Apolônio de Carvalho nos contou um episódio da guerra civil, já nos últimos dias da frente da Catalunha em 1938. Fiquei impressionado com a riqueza de detalhes da descrição, tanto do ponto de vista militar como humano e até da geografia do terreno por onde passavam os restos dos regimentos republicanos em direção à fronteira com a França. Ele, promovido a capitão de uma companhia de metralhadoras, cobriu a retirada tanto dos combatentes como de uma leva de civis que buscavam escapar das tropas de Franco, famosas pelos massacres cometidos após os combates.

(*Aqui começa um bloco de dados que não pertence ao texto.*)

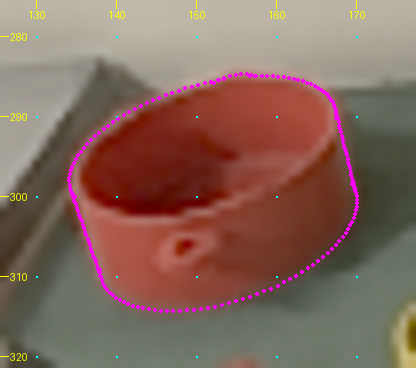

Depois de manter a distância o inimigo por algumas horas, Apolônio de Carvalho recuou com a sua companhia, destruíram as armas e cruzaram fronteira francesa perto de Baniuls. Neste momento Apolônio consolou um tenente espanhol que chorava de desespero impotente: “corage compañero! En un año estaremos en Madrid”. Ele ria muito do seu otimismo em plena derrocada da causa republicana e completou: “já se passaram 34 anos e ainda estou esperando…”. E ainda esperou mais uns seis até que o Pacto de Moncloa deu um fim negociado ao sinistro regime franquista.
Em 1977 participei de um evento pela anistia em Lisboa, organizado pelo CBA Portugal (Mink, Sirkis, Domingos, Almir e outros) com o apoio do governo do MFA. Éramos quatro convidados de fora: Artur Poerner veio da Alemanha, José Barbosa (ex-presidente do Sindicato dos Metalúrgicos de São Bernardo) da Suíça, Apolônio de Carvalho e eu da França. Depois de uma semana de debates e eventos sobre vários temas da agenda democrática encerramos com uma manifestação em uma enorme praça com 10 mil portugueses solidários, mobilizados por todos os grupos de esquerda do país.

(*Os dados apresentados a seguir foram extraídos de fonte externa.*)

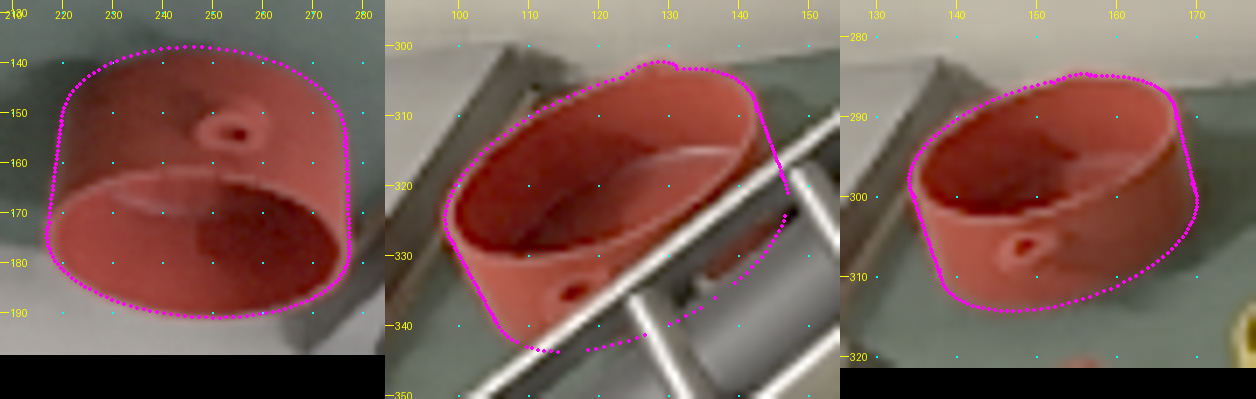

Decidimos que discursaríamos por ordem de importância política, começando pelo Poerner, seguido por mim e pelo Zé e, fechando com chave de ouro, o Apolônio. Conseguimos fazer discursos curtos e impactantes que esquentaram o público para a entrada em cena de Apolônio de Carvalho. Não vou esquecer nunca a apresentação do mestre de cerimônias: “e agora vai falar o tenente da insurreição de 1935 no Brasil, o capitão do exército republicano espanhol em 1937, o coronel da resistência francesa em 1944, Apolônio de Carvalho”. Foi uma apoteose. As “massas ululantes”, como dizia o Vladimir, urravam “A-PO-LÔ-NIO, A-PO-LÔ-NIO”, sem parar por uns cinco minutos. Era de arrepiar.
Voltamos juntos para Paris em um avião que teve que fazer uma escala técnica no Porto e eu tive o privilégio de escutar Apolônio de Carvalho contando histórias da sua vida por várias horas, tomando mais de uma garrafa de vinho do Douro. Impressionado com a riqueza dos relatos e a saborosa maneira de contá-los, insisti com o René sobre a necessidade de se escrever a história daquele personagem excepcional. René simplesmente me disse que se eu quisesse poderia tentar e eu tentei.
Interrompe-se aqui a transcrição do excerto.